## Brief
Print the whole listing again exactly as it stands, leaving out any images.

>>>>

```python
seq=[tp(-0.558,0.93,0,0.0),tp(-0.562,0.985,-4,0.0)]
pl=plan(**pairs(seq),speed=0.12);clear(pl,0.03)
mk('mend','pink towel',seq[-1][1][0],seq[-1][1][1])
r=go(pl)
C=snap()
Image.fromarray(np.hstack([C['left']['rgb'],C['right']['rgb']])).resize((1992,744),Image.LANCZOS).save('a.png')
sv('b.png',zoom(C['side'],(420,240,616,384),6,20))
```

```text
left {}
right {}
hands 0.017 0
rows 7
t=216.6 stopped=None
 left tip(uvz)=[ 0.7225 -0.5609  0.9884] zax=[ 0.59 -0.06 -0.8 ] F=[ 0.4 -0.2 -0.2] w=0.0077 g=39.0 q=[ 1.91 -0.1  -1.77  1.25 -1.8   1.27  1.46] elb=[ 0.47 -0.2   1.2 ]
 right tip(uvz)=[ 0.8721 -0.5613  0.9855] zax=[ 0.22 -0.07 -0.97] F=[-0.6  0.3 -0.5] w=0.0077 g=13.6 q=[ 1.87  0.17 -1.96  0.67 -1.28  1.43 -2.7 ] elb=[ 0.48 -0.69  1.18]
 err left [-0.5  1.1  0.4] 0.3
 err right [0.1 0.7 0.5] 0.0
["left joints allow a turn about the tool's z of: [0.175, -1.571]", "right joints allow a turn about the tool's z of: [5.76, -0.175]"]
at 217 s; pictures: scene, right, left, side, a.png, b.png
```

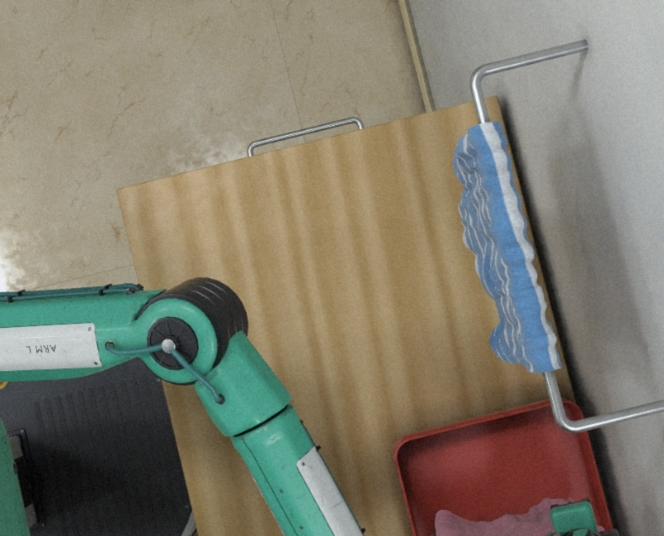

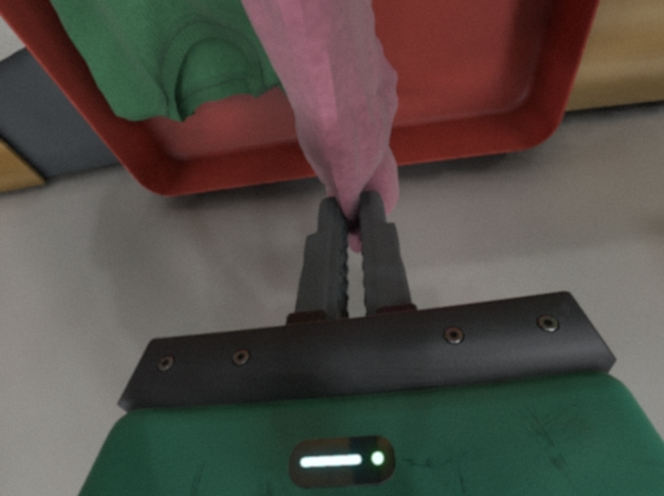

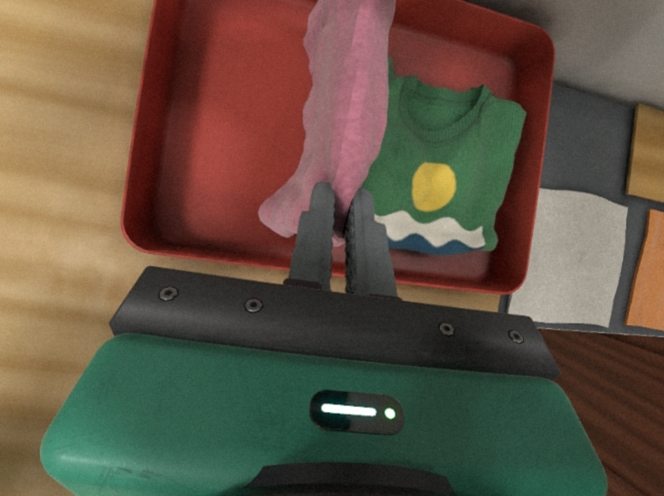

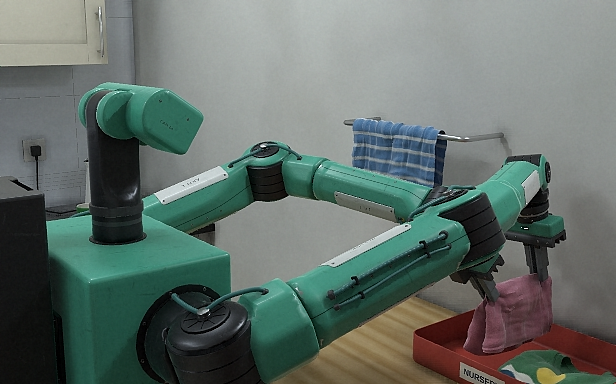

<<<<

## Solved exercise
```python
seq=[tp(-0.558,0.93,0,0.0),tp(-0.562,0.985,-4,0.0)]
pl=plan(**pairs(seq),speed=0.12);clear(pl,0.03)
mk('mend','pink towel',seq[-1][1][0],seq[-1][1][1])
r=go(pl)
C=snap()
Image.fromarray(np.hstack([C['left']['rgb'],C['right']['rgb']])).resize((1992,744),Image.LANCZOS).save('a.png')
sv('b.png',zoom(C['side'],(420,240,616,384),6,20))
```

```text
left {}
right {}
hands 0.017 0
rows 7
t=216.6 stopped=None
 left tip(uvz)=[ 0.7225 -0.5609  0.9884] zax=[ 0.59 -0.06 -0.8 ] F=[ 0.4 -0.2 -0.2] w=0.0077 g=39.0 q=[ 1.91 -0.1  -1.77  1.25 -1.8   1.27  1.46] elb=[ 0.47 -0.2   1.2 ]
 right tip(uvz)=[ 0.8721 -0.5613  0.9855] zax=[ 0.22 -0.07 -0.97] F=[-0.6  0.3 -0.5] w=0.0077 g=13.6 q=[ 1.87  0.17 -1.96  0.67 -1.28  1.43 -2.7 ] elb=[ 0.48 -0.69  1.18]
 err left [-0.5  1.1  0.4] 0.3
 err right [0.1 0.7 0.5] 0.0
["left joints allow a turn about the tool's z of: [0.175, -1.571]", "right joints allow a turn about the tool's z of: [5.76, -0.175]"]
at 217 s; pictures: scene, right, left, side, a.png, b.png
```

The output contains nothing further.